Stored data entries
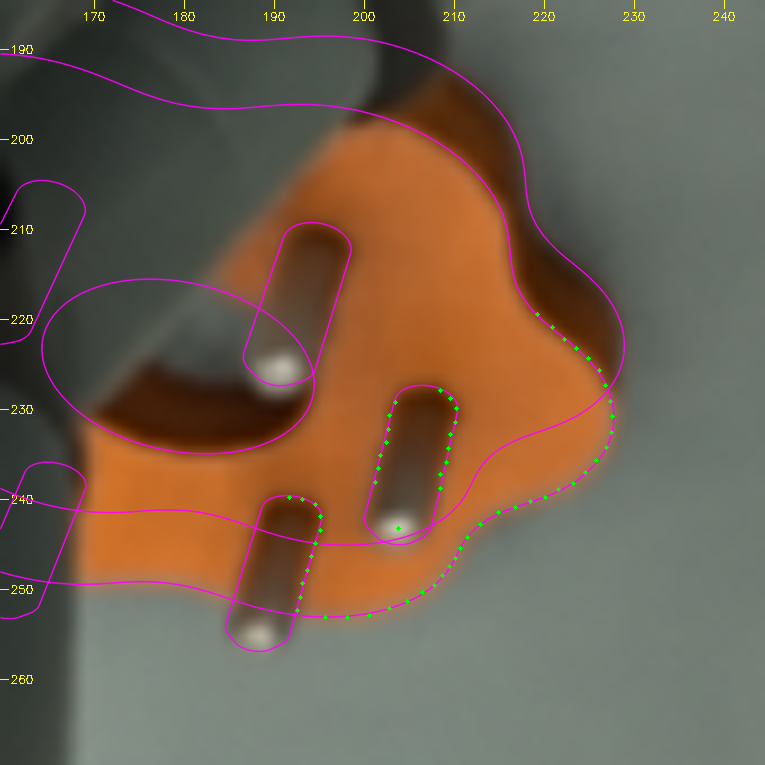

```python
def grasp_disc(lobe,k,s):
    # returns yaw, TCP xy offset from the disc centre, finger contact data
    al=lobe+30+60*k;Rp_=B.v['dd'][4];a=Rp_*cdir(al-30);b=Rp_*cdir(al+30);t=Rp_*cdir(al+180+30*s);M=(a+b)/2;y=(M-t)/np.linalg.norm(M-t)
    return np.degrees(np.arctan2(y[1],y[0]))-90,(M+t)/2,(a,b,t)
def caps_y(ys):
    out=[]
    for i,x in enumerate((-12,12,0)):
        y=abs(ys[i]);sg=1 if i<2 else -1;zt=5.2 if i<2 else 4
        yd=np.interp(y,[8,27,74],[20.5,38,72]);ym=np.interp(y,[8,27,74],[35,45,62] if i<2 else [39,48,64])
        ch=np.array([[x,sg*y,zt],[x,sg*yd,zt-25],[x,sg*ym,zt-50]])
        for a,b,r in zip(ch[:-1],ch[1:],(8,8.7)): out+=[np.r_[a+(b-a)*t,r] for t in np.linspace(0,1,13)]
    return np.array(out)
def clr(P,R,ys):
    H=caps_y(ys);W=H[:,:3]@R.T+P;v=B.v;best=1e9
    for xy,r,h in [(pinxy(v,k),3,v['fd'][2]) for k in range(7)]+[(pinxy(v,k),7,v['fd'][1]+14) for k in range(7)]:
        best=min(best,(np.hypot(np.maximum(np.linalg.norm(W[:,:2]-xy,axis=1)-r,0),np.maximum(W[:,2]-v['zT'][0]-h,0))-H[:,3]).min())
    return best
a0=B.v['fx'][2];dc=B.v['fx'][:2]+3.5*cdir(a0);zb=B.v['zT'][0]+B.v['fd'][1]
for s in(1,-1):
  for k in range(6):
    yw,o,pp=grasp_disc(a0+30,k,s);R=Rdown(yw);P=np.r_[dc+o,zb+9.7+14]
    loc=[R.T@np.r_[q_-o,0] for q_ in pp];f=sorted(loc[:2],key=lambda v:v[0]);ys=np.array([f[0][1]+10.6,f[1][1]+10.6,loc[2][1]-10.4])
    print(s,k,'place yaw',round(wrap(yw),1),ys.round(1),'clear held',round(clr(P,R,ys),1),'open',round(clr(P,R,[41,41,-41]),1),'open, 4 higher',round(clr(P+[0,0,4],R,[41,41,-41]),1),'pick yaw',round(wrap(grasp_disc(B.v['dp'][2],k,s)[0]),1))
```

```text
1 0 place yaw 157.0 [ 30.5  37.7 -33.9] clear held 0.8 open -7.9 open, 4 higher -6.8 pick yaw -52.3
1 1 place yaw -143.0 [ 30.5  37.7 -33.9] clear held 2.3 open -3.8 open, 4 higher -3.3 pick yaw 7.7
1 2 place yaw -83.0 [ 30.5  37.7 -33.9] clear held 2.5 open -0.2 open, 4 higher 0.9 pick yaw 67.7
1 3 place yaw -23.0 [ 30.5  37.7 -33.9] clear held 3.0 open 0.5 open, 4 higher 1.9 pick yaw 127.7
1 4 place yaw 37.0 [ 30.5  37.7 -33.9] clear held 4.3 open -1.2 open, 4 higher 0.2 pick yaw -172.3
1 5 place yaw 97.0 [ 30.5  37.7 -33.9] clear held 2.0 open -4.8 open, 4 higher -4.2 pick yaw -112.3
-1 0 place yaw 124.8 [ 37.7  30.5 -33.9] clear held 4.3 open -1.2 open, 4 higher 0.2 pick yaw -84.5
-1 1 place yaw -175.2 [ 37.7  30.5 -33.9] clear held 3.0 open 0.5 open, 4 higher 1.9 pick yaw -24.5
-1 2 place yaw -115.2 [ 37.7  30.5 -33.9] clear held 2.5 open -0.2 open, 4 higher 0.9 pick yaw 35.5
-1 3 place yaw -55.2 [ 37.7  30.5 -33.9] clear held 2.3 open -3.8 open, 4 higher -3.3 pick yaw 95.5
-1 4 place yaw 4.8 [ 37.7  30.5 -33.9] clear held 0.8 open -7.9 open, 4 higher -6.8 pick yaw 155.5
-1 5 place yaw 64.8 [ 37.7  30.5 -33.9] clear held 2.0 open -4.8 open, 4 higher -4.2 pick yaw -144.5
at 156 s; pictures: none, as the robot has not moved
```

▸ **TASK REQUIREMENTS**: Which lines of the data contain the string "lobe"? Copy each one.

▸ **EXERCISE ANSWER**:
def grasp_disc(lobe,k,s):
    al=lobe+30+60*k;Rp_=B.v['dd'][4];a=Rp_*cdir(al-30);b=Rp_*cdir(al+30);t=Rp_*cdir(al+180+30*s);M=(a+b)/2;y=(M-t)/np.linalg.norm(M-t)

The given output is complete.